The following reference books are recommended:

  • Hensher D.A., J. M. Rose and W.H. Greene, 2005, Applied Choice Analysis: A Primer, Cambridge University Press, New York.
  • Louviere J.J., D.A. Hensher and J Swaite Jr, 2000, Stated Choice Methods: Analysis and Applications, Cambridge University Press, New York.
  • Orme, B.K., 2013, Getting Started with Conjoint Analysis: Strategies for Product Design and Pricing Research, Third Edition, Research Publishers, Madison. 


Prior reading of Orme (2013) will be beneficial.


Q: Do I need any prior knowledge before taking this course

A: You should have an understanding of survey research and/or elementary statistics including hypothesis testing and data analysis.
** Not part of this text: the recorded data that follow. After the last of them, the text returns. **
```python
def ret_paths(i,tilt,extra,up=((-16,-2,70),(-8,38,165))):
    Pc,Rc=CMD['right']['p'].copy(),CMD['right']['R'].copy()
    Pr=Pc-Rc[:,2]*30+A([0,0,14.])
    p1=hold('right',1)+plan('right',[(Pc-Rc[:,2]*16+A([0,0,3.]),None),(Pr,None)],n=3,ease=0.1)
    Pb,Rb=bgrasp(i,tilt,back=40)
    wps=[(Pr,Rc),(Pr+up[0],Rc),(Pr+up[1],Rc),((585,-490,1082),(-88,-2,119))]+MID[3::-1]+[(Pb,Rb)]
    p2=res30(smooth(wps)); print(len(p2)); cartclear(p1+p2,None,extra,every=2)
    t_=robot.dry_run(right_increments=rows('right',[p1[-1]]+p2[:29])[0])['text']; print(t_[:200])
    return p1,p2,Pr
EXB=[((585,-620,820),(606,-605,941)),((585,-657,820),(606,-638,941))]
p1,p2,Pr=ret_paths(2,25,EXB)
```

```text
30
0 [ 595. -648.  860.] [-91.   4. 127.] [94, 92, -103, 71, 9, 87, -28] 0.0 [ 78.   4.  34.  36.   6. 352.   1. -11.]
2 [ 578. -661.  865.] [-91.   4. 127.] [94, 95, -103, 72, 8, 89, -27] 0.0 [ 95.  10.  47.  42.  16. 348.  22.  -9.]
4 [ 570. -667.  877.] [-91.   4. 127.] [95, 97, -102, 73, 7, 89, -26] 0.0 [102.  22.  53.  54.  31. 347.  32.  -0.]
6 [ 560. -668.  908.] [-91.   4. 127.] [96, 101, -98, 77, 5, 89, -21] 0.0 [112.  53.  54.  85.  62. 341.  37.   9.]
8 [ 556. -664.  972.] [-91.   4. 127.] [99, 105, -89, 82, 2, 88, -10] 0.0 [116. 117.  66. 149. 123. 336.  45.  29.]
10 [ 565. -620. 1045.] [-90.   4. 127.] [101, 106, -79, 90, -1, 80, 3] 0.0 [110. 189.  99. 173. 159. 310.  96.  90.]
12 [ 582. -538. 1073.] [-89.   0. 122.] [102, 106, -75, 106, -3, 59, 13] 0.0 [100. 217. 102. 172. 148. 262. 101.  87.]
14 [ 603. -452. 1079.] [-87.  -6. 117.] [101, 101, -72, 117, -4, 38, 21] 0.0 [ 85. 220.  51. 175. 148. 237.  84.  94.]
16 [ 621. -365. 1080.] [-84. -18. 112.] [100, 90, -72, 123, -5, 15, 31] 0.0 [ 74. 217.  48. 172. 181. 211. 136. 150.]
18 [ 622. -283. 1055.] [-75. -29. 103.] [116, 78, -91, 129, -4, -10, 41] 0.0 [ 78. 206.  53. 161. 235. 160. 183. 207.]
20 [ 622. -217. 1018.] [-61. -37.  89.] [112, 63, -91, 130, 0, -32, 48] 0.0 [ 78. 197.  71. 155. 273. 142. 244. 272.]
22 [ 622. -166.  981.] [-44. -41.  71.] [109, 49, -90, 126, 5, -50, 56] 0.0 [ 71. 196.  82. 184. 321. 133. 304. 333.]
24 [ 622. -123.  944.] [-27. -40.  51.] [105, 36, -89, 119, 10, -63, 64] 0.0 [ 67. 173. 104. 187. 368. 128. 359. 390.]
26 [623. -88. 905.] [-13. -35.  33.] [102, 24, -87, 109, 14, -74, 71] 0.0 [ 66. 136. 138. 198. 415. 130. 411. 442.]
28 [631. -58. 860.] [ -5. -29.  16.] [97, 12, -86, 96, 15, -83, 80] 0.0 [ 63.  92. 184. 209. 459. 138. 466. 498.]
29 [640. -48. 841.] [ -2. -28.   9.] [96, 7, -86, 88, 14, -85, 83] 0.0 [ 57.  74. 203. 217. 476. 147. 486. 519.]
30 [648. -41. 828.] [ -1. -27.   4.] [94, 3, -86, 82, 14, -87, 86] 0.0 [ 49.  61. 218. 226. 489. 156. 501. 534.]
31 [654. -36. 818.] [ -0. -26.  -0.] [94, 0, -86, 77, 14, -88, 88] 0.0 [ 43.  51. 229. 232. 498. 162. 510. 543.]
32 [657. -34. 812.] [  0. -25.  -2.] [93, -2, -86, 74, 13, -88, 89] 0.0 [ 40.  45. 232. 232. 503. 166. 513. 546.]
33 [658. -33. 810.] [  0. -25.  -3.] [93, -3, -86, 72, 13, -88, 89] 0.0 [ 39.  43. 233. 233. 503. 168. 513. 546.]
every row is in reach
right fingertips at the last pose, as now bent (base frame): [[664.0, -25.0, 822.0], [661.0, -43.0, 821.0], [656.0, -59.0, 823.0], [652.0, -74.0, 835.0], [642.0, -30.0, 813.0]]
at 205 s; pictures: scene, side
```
Q: How advanced should I be in my own research?

A: It is better if you have some understanding of the data you wish to collect in your research but this is not essential.


Q: Should I do any prior reading?
A: Prior reading is certainly not required but of course can be useful. See the books listed under recommended texts and readings and in particular Orme (2013).


Q: Do I need my own laptop computer?
A: Yes, there will be in-class exercises and readings requiring the use of a computer.


Q: Should it be operating Windows?

A: Yes, other platforms are not supported.


Q: Do I need any specific software?
A: No, but you will need the usual software including Excel, Word, a pdf reader and a web browser.


Q: Will I need to down load software during the course?

A: Yes, so be sure you have the appropriate privileges for your laptop.

Participant feedback: 

A lot of time was spent in discussions and answering questions. This was very helpful and relevant. (summer 2016)


Extremely useful to have an expert answer your specific questions and give you a good frame for understanding theory. (Summer 2016)


Lecture notes, readings and an annotate bibliography will be provided. There is not a text book.